Emergency room changes; RIH improving efficiency

Mar 8, 2016 | 4:44 PM

KAMLOOPS — It’s hectic, fast-paced and often unpredictable. Emergency Room doctors and nurses work quickly, rushing between patients and charting multiple cases at a time. But come April all that paperwork will be eliminated, and available at the touch of a button. 

WATCH: Full story by Reporter Tanya Cronin
 

“The history that the nurse takes, the history the physician takes, ordering of treatment investigations, treatment interventions and then when they are discharged, the beautiful thing is that this patient record is now immediately available to the next caring physician,” says Dr. Anders Ganstal, Medical Director, RIH Emergency Department.

Royal Inland Hospital’s ER department is transitioning into the digital world, implementing a new electronic medical records system. It will allow staff to input a patient’s information directly into a computer, rather than writing it down first.

“Right now when a patient shows up to emergency they register using paper system for everything except their blue card, that’s the only digital part, everything else is recorded on paper, we are getting rid of all of that.”

In order to accommodate the new system, the emergency department is under renovation, and will be for the next 6 to 8 weeks. 

“We’re doing our best to make do with these renovations, the care people are receiving is not going to change, it’s just the asthetic of it right now, the look of it is going to be a little bit different,” says Ian Wood, Nursing Manager of Emergency Services.

The hospital’s triage area has been temporarily relocated closer to the second-floor parkade entrance, and visitors are asked to not use the ER entrance when accessing the rest of the hospital, in order to avoid further headaches. 

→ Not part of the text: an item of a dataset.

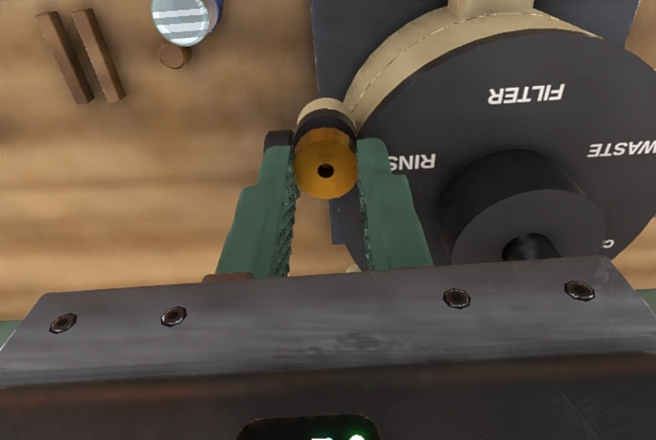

“You’ll still come in the same doors instead of going to the desk, it’ll be boarded off and you’ll see some boards, you’re just going to go off to the right and there will be some people to show you where the triage desk is, you’ll move into the triage area, there will be a lineup and you’ll be brought to the triage nurse and registered as the usual process,” says Wood.

RIH is leading the way on this new initiative and will be the first hospital to implement the electronic medical records system within Interior Health.  

“We’ve had a lot of our staff participate in design of the software system we’ll be using, we went down to the United States to 2 different sites that use a similar system to the one we’re adopting as well,” says Dr. Ganstal.

On average, 200 patients access Royal Inland Hospital’s Emergency Department, and it’s now the 3rd busiest trauma centre in the province. By replacing the paper and pen with voice-recognition software, wait times could be reduced. The new technology won’t change hospital care, it will only enhance it.

“The patients might see us staring at a computer as something different as opposed to a chart and I don’t want that to be translated as not caring for the patient, that’s really key, we’re just using a different system.”